Está en la página 1de 1

La clase de la perdición

El reloj apremiaba, la clase había comenzado y yo apenas estaba viniendo del maldito
examen de la materia de las 8; para completar mi mala suerte, abro la puerta del salón y
de repente se apodera de mí un ataque de tos, haciendo que todas las cabezas dejaran
de fijarse en el pizarrón y se voltearán a ver mi penoso desfile desde la puerta hasta la
silla, y para dejarlo claro, digo penoso desfile por mi cara de aburrimiento y todas las
cosas que debo cargar.

No todo tenía que salir tan mal, por lo menos un compañero tuvo la dignidad de
guardarme un puesto en el centro de la segunda fila de sillas, lo cual me parece bien,
pues siempre he creído que entre más cerca se esté al tablero mucho mejor. No pude
esconder mi cara de abatimiento, cansancio y rabia por lo difícil que había estado el
examen de las dos horas anteriores, como consuelo, le conté mis penas al compañero
que tenía al lado, pero el troglodita ese comenzó a burlarse en voz baja de mí con la
complicidad de la niña que tenía al lado, que para colmo de males, me conocía y había
escuchado mi confesión.

Luego de soportar las risas de mis queridos detractores, decidí prestarle atención al
profesor que tenía al frente, así que tomé mi pose característica de poner atención:
codos apoyados en la mesa, manos en la cara, mirada seria y la espalda ligeramente
inclinada con respecto a los muslos. A medida que avanzaba su explicación, mi postura
iba tomando variaciones como por ejemplo adoptar una cara de asombro y comenzar a
mover mis pies de manera ansiosa, variaciones que se debían principalmente a que no
entendía un comino de todos los caracteres que iban apareciendo como por arte de
magia en el tablero y como si fuera poco, estaba quedándome atrasada, pues por
intentar entender esos jeroglíficos estaba dejando de copiar.

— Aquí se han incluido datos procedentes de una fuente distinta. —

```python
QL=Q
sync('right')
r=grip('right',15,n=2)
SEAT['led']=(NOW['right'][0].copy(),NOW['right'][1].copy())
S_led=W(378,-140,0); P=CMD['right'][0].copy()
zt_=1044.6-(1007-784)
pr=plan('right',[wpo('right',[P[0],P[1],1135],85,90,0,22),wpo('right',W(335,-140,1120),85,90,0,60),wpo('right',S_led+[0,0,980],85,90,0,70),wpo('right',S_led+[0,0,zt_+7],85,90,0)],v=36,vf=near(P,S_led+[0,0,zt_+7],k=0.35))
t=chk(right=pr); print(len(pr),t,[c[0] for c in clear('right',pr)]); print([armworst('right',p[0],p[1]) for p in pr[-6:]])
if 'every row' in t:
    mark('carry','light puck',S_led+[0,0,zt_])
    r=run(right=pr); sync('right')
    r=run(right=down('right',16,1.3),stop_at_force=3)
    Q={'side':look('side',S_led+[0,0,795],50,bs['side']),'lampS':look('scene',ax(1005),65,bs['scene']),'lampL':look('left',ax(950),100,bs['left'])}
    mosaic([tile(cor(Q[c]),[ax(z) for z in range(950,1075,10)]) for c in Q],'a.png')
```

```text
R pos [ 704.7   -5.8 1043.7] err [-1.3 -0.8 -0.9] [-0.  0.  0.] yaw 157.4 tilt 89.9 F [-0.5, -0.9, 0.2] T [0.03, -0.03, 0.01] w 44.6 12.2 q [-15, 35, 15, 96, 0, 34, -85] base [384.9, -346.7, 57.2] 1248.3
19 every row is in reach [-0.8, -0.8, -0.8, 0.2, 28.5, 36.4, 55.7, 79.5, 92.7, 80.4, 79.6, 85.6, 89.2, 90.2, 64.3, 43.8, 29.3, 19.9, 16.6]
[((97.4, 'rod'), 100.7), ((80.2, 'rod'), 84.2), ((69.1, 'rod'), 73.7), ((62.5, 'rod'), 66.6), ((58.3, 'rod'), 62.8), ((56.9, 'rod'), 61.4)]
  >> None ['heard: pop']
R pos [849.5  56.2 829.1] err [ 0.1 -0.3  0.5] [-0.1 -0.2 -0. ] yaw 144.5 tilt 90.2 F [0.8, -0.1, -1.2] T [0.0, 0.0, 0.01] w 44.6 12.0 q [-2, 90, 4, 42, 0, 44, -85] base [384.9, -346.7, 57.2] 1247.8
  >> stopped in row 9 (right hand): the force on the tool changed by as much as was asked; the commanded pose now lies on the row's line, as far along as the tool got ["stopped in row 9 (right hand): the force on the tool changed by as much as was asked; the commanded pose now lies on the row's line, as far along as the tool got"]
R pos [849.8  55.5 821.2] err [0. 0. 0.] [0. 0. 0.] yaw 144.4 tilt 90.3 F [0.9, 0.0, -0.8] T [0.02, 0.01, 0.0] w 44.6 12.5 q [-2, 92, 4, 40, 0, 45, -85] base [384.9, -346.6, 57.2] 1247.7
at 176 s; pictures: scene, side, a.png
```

Cuando pensaba que ya todo estaba en mi contra, vi que me equivocaba, pues aún
faltaba algo por pegarme su puñalada, si, el bendito estómago. Aquella hambre tan
inoportuna no daba espera, saqué a manera de ninja profesional un sándwich de mi
bolso y fui comiéndolo de poco cada vez que el profesor me daba la espalda, hasta que
gracias al Señor, pude terminarlo. Tener la barriga llena, no fue el remedio suficiente
para olvidar todo lo que había pasado, y decidí ponerme a discutir con mi compañero,
ya que éste, tenía planeado hacer algo que desde mi punto de vista era una completa
ridiculez: bailar disfrazado, ¿a qué clase de tontos se les ocurre eso?

Por fin se hizo justicia y la suerte se puso de mi lado, el reloj marcó las 11:15 y la clase
terminó. ¡Si, me escucharon bien, se acabó a las 11:15!, recogí todo como ameritaba el
asunto, me despedí toscamente como de costumbre, y salí a buscar aires nuevos.